Plus loin, Elle dans la répétition vient conter distraitement une intrigue sans reliefs ni rebonds dont l'héroïne serait le pronom féminin, lequel semble parfois désigner la main à luvre sur la page, donnant le jour ou commettant "des actes " inaccoutumés" qui sont les rites singuliers de l'écriture.
D'un texte l'autre, le recueil se construit ainsi selon la logique du moindre, de l'imperceptible et de l'accidentel. Royet-Journoud a fait sienne cette phrase de Wittgenstein: "le monde est tout ce qui arrive." Cela seul qui survient dans l'ordinaire, prélevé hors de la prose par le poème, donnera lieu à la "théâtralisation d'un sens à peine fait" .Le poème naît du concret considéré comme une énigme. En persévérant dans le rien, son auteur parvient à voir: il est le lecteur attentif du bas monde. C'est alors que le regard cesse de glisser et de se perdre: il s'accroche et fait corps. L'amour dans les ruines, qui est le titre d'une autre section, définit bien ce travail. Il s'agit là très exactement du récit de l'instant où l'écriture commence: "Tout reprendre à partir d'ici. De cette chaleur hésitante. De l'ombre mal repoussée. Gagnante. A contre-courant du paysage. Dans la roche qui domine." Le poète apparaît alors comme celui qui va dans le seul: "Plus loin encore que. la solitude.Là où nous marchons toujours à notre propre rencontre. Loin l'un de l'autre."
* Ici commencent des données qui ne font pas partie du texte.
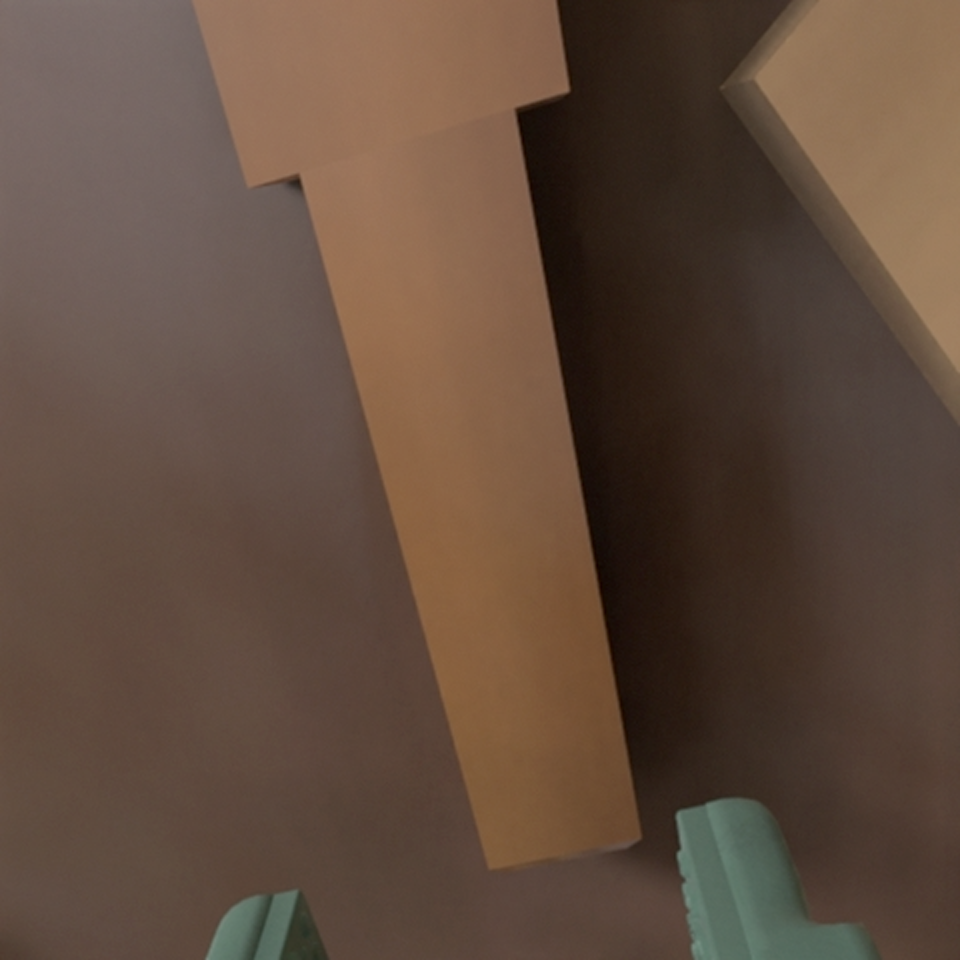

Cette extrême solitude monte du monde même que nul avènement n'ordonne et où, dès lors, tout événement prendra une figure accidentelle. Sur ces ruines, l'amour est une attente obstinée, une fervente répétition. Il implique un don entier de soi aux objets, à la vacance. et l'effort quasi musculaire de résister dans la langue même à l'abandon et la mort. L'amour dans les ruines additionne des phrases brèves où l'on entend la sourde pulsation de l'accidentel. Pas de conjonctions, de coordinations ou de subordinations. Pas de hiérarchie: cette langue pure et neutre annule les images, elle étouffe le démon de l'analogie.
Les objets donc contiennent l'infini: eux seuls se souviennent de notre "âme"; ils contiennent notre infini désir et son échec réitéré. Tout ce que nous ne pouvons dire et qui n'a jamais eu lieu. Ils nous font face, rigoureusement; ils nous répètent que l'infini reste au dehors, celé dans leur impénétrable intériorité.
La démarche de Claude Royet-Journoud est d'une implacable lucidité, Elle naît d'un regard soupçonneux jeté sur l'écriture qui doit cesser d'espérer se lover dans l'inexprimable. Débarrassé de ses oripeaux lyriques, le poétique ne renonce pas, il se renverse, voué désormais, selon le mot de Roger Laporte, "à une attente neutre qui exclut et l'espoir et le désespoir". Préférant au résultat le geste et l'intention, il prémédite intensément sa propre possibilité d'existence et demeure ainsi en suspens.